XLxos acontecimientos decisivos de la existencia en todas las culturas han sido acompañados por lenguajes y gestos simbólicos: el nacimiento, la muerte, la elección de vida, la fundación de grupos, instituciones y, sobre todo, la unión del hombre y la mujer, es decir, el matrimonio. Todos estos acontecimientos, muy por encima de su funcionalidad y de su significado inmediato, encierran un valor simbólico sin el cual nuestra existencia se haría insignificante. Es algo que experimentamos en la propia vida: a veces las palabras no bastan para expresar la riqueza de nuestros sentimientos. Entonces recurrimos a gestos, a signos y a símbolos que nos ayudan a comunicar aquellos que las palabras son incapaces de manifestar. Es aquí donde interviene el arte --sobre todo el arte sacro--, que se encarga de transmitir las dimensiones simbólicas de la vida, de hacerlas vibrar, de sublimar el momento en sí y elevarlo al nivel de lo que va a permanecer en la memoria.

Por eso la comunicación simbólica es una gran riqueza humana a la que, desde siempre, el hombre ha recurrido.

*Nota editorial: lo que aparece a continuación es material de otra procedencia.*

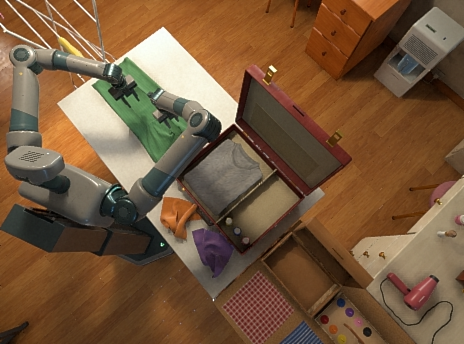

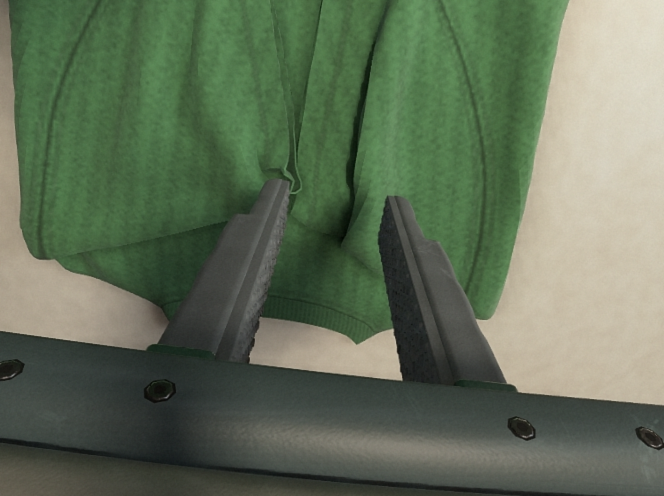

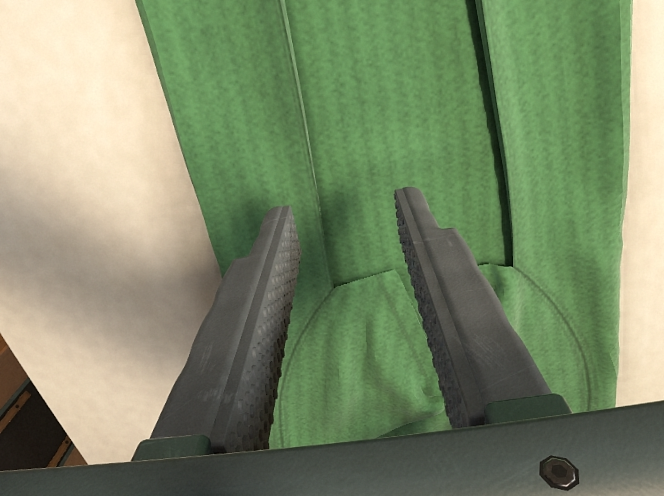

Precisamente porque tenemos la capacidad de establecer una comunicación más rica que las meras palabras.

En este sentido, la boda de don Felipe de Borbón y Grecia , heredero de la corona de España, con doña Letizia Ortiz Rocasolano tiene una significación que va más allá de la mera unión matrimonial, como gesto público y privado, familiar y social. Entra esta unión dentro de la gran simbología del Estado, como acuerdo o consenso social de la ciudadanía española que todos componemos. Como fue con la celebración del 25 aniversario de nuestra Constitución y como sucederá con cuantos acontecimientos vayan marcando en lo sucesivo el discurrir de nuestra historia.

Me parece que quienes tratan con ligereza este importante momento manifiestan sobre todo una gran superficialidad (que por desgracia abunda) y una falta de respeto absoluta al pueblo español, ese pueblo sencillo que vive el día a día y disfruta con los acontecimientos de la existencia.

Siempre ha habido aguafiestas y siempre los habrá. Por eso nuestro rico lenguaje creó ese acertadísimo término para quienes el Diccionario de la Real Academia de la Lengua define como "aquellos que perturban cualquier especie de diversión o regocijo", recogiendo el más popular sentir de esa sabiduría vieja tan española.

¿Por qué nos empeñamos en complicar la vida? ¿Por qué hay siempre gente empleada en sacarle punta a todo y en retorcer la realidad ? Claro, son los hediondos a los que el propio diccionario describe como "enfadosos", los que por todo se molestan y nunca están conformes.

Hay una graciosa frase muy extremeña que no puede expresar mejor esa situación: "¡Ya está el niño jediendo !"; es decir, con lo bonito que está todo y lo que disfruta el personal, como siempre, el dichoso niño protestón, inconformista y caprichoso está dispuesto a amargarnos el día con sus rabietas, refunfuños y quejas.

El pueblo tenemos derecho a vivir la historia, en sus grandes acontecimientos, revestida con sus símbolos y jolgorios. No somos ni más ni menos que nuestros antepasados y, sin estos momentos, ¿qué queda? ¿Quieren que nos quedemos acaso sólo con el gesto amargo de las disputas políticas? O, peor aún, ¿va a ser nuestra vida un mero y simple sucederse de los años?

Hay que celebrar la vida. ¿Y cómo hacerlo? Pues de la mejor manera que sabemos, a través del rico legado de nuestra cultura en sus símbolos religiosos, espirituales e institucionales, muchos de ellos forjados sabiamente por siglos de tradición y una rica historia. Enhorabuena a nuestros príncipes.